Rechtliche Bedeutung des Falls

 

Der Fall Charvin illustriert eine wichtige rechtliche Dimension: Einer Strafbarkeit wegen sexuellen Missbrauchs unter Ausnutzung eines Behandlungsverhältnisses steht allein das scheinbare Einvernehmen des Opfers mit der vorgenommenen sexuellen Handlung nicht entgegen.
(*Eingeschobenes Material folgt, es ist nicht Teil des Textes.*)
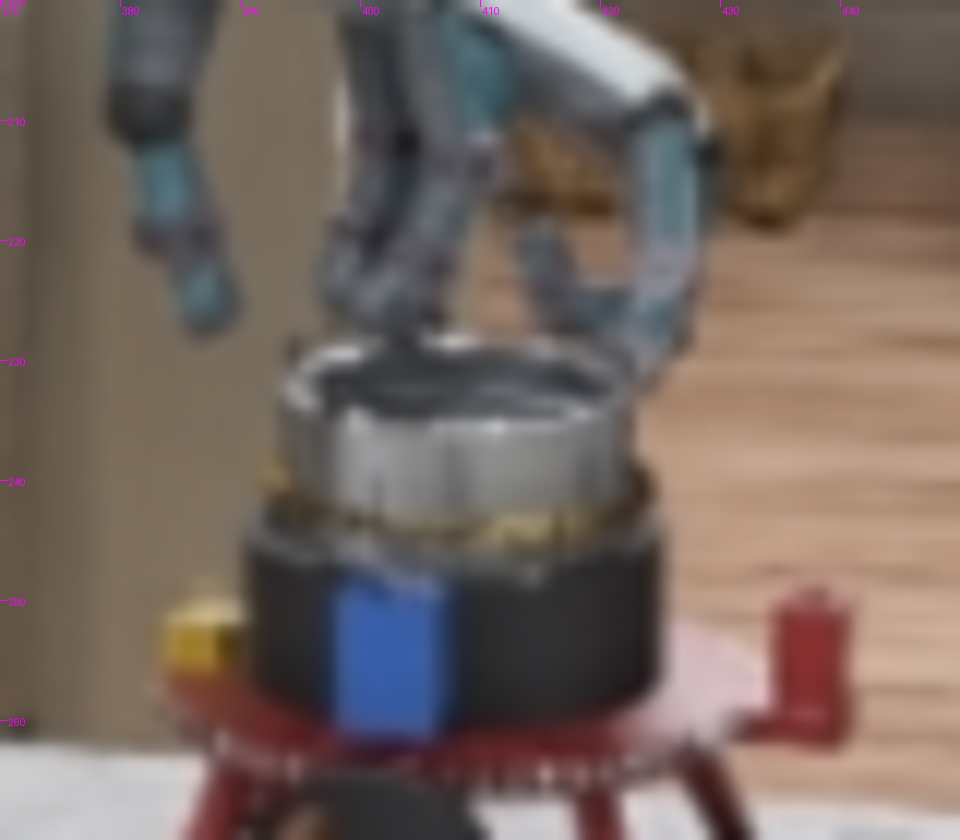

Die Rechtsprechung betrachtet sexuelle Handlungen im Rahmen des Behandlungsverhältnisses grundsätzlich als strafbar, selbst wenn sie vordergründig medizinisch indiziert erscheinen.

 

Die Verurteilung zu zwölf Jahren Haft unterstreicht die Schwere der Taten, auch wenn sie unter der von der Staatsanwaltschaft geforderten Höchststrafe liegt. Der Fall mahnt zur Wachsamkeit und zeigt, wie wichtig es ist, Betroffenen zu glauben und sie zu unterstützen, wenn sie den Mut finden, über solche Erfahrungen zu sprechen.